Blood, shed from its own members or those in opposite front, builds the cornerstone of MKO. The Rajavis, the husband-wife leaders of the group, are of the opinion that the rightness of any ideology is maintained by the number of its casualties and martyrs; included in their political and ideological framework, the life and death of man is so simple an issue like drinking water. Ask any defected member and they would promptly enumerate plain examples of the glorification of violence and death-seeking attitude within the organization, an experience that can better than any other theoretical sources of ideology lead you to fathom why the organization delights in victimization of its own members. And open a MKO-run webpage and you will see highlighted reports of Maryam Rajavi’s attending some ceremony to pay homage to the victims of some incident or glorification of the casualties of a certain attack or clash.

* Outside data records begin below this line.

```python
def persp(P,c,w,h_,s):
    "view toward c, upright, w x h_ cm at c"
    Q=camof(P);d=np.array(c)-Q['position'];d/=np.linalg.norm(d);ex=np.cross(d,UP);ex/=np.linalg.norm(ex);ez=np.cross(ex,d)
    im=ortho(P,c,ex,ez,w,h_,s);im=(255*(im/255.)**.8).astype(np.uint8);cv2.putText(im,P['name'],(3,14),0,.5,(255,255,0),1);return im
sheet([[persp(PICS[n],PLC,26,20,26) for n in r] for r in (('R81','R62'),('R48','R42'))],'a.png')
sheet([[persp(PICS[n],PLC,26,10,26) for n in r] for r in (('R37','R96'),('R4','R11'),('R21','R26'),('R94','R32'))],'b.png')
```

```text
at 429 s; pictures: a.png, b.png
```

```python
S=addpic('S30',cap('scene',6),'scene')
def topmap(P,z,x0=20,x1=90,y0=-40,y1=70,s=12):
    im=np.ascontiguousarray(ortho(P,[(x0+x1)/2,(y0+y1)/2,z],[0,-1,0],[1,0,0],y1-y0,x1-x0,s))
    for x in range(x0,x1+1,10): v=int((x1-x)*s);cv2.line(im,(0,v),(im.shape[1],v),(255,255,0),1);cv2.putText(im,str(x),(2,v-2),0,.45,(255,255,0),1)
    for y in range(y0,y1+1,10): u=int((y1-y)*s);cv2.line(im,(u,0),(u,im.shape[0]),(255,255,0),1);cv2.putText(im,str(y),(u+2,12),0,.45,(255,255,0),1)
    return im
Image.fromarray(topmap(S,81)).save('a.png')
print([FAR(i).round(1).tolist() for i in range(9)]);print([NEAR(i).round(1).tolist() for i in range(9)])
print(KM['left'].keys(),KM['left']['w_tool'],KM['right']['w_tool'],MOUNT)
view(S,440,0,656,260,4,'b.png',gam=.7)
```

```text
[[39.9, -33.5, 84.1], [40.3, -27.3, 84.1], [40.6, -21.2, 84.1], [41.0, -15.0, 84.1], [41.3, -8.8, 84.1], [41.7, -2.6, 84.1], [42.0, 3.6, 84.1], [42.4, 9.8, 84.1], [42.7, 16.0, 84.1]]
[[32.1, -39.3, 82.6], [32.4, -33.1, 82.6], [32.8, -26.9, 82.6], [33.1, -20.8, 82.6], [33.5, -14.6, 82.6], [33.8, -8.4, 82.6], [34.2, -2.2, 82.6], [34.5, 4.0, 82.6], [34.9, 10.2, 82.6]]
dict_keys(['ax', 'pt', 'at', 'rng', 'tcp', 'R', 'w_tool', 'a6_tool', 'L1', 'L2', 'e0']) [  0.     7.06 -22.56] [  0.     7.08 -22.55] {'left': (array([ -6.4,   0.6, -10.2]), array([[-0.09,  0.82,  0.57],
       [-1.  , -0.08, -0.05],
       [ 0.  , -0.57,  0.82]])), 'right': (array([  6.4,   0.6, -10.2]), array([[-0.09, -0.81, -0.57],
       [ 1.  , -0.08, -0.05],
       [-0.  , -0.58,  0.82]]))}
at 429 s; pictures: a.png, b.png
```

Due to the internal demand for constant indoctrination, the MKO cannot hold back from advertising its martyrs, better to say people who die for Rajavi. In fact, MKO longs and prays for a frequent bloody raid and aggression by any outsider against its insiders and in many cases, plots instigation of violent reaction. For instance, once in Camp Ashraf, before residents’ relocation to Temporary Transit Location TTL, the residents had the strict order to provoke a bloody clash since the group needed fresh blood and a few martyrs and wounded people to feed its new round of propaganda against the Iraqi government to maintain its gripe on the camp. As a result, at least twice in 2011 insiders provoked harsh clashes that led to many casualties from the both sides. MKO uncompromisingly refused to cooperate in transferring the insiders to TTL and the Special Representative of the Secretary-General for Iraq, Martin Kobler, had repeatedly expressed his concern about the possible eruption of violent clashes between the sides.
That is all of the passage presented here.